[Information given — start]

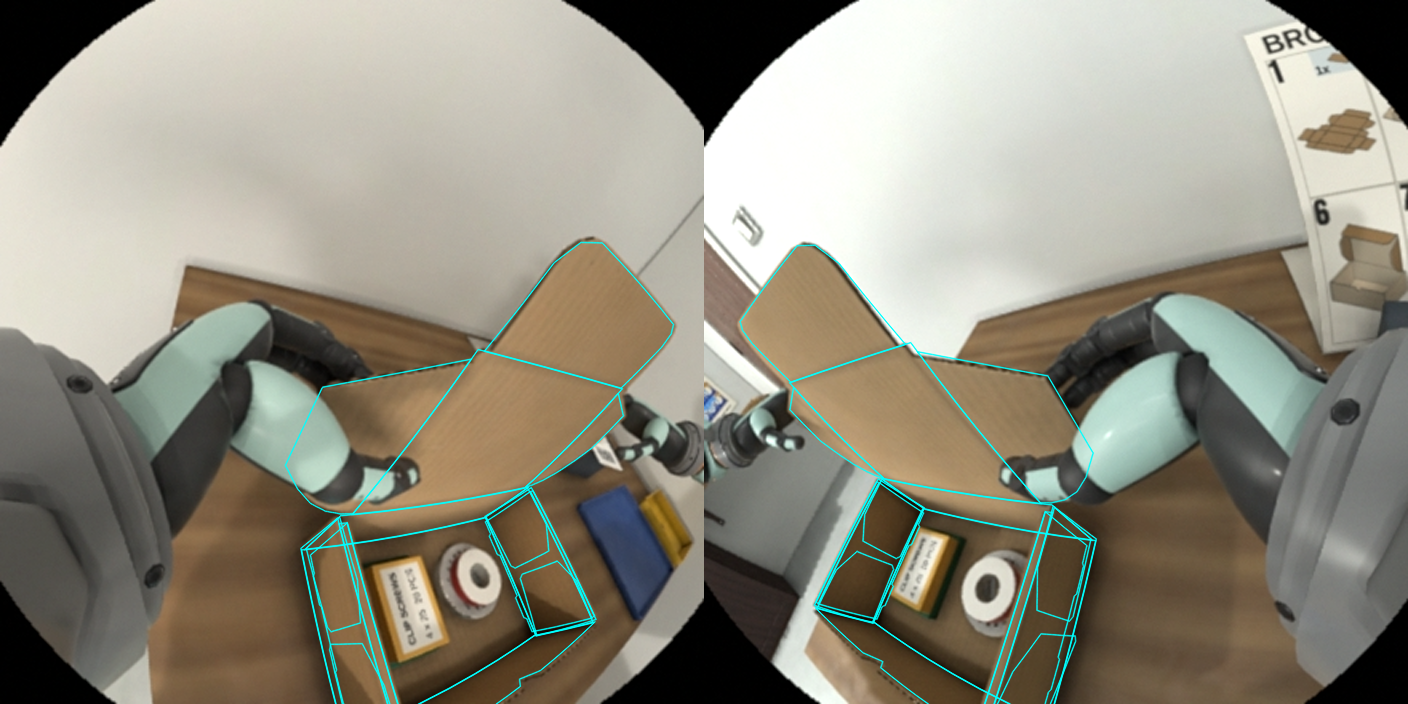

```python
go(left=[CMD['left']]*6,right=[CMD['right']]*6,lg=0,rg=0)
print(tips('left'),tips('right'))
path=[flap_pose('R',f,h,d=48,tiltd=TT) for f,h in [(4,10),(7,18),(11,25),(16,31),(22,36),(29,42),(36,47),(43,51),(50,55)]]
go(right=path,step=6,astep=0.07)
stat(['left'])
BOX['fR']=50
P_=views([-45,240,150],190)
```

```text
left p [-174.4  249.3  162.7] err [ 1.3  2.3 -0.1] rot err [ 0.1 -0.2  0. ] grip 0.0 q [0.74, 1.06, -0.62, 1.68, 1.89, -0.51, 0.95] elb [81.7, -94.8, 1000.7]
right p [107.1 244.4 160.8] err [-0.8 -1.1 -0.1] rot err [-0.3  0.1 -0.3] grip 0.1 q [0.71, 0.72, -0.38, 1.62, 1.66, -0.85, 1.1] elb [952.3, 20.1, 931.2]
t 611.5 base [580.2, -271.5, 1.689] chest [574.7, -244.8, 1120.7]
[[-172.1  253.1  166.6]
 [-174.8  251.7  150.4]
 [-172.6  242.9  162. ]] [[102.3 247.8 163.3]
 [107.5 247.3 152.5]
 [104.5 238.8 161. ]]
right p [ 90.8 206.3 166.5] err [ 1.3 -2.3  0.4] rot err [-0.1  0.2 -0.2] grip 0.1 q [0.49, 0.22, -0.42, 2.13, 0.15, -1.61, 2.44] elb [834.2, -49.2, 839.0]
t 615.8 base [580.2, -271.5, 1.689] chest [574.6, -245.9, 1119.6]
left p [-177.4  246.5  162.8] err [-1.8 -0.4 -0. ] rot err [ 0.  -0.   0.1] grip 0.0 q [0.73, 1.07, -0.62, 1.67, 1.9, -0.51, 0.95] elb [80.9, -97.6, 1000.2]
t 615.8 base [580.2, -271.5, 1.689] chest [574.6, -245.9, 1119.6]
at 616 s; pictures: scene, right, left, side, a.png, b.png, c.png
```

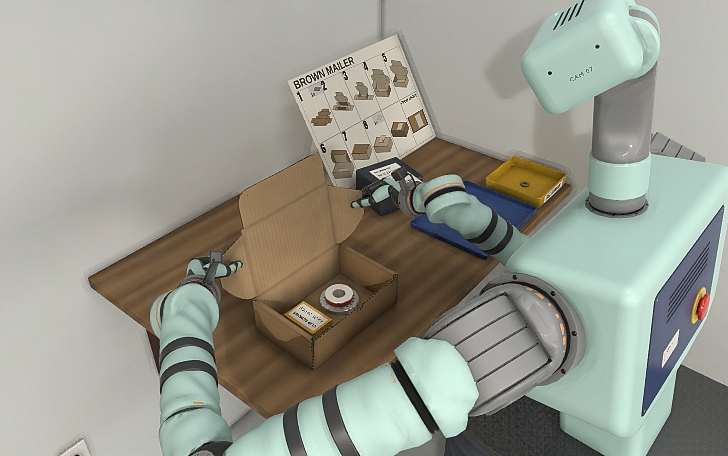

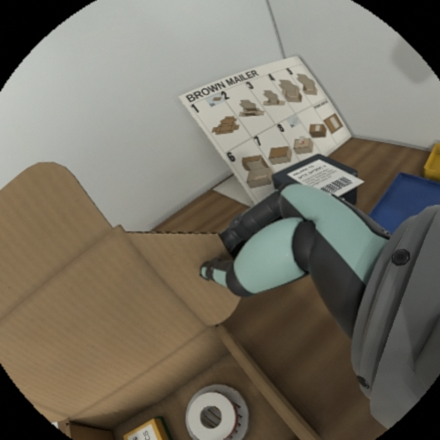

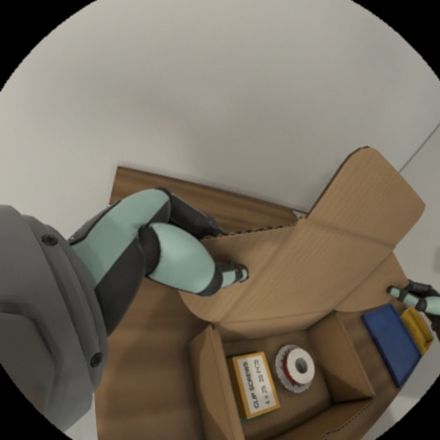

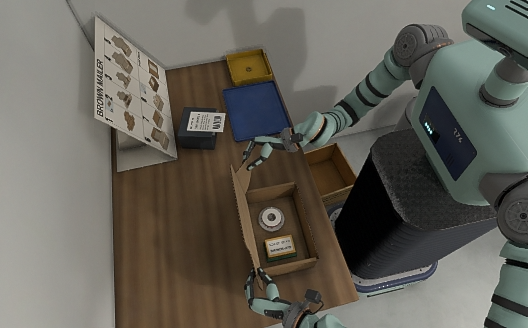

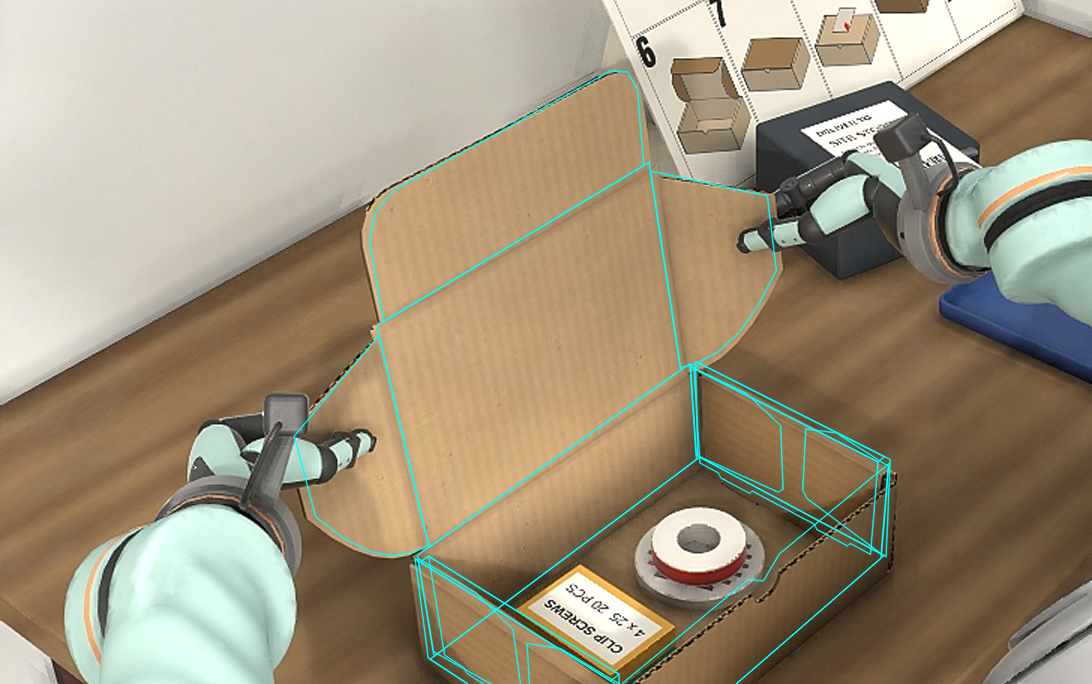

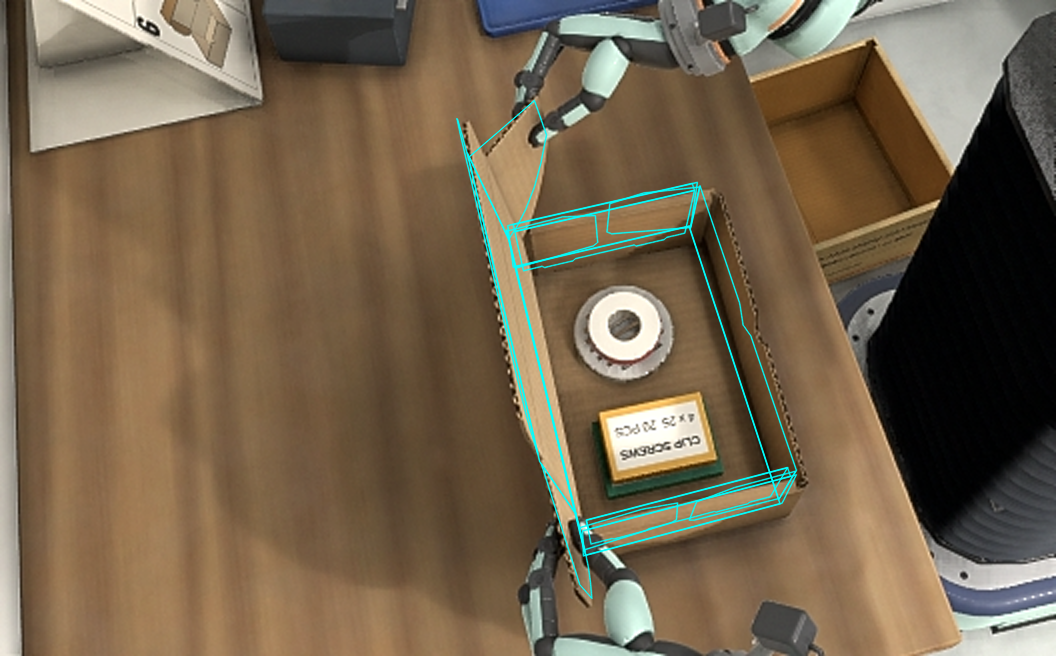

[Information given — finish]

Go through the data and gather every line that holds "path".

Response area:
path=[flap_pose('R',f,h,d=48,tiltd=TT) for f,h in [(4,10),(7,18),(11,25),(16,31),(22,36),(29,42),(36,47),(43,51),(50,55)]]
go(right=path,step=6,astep=0.07)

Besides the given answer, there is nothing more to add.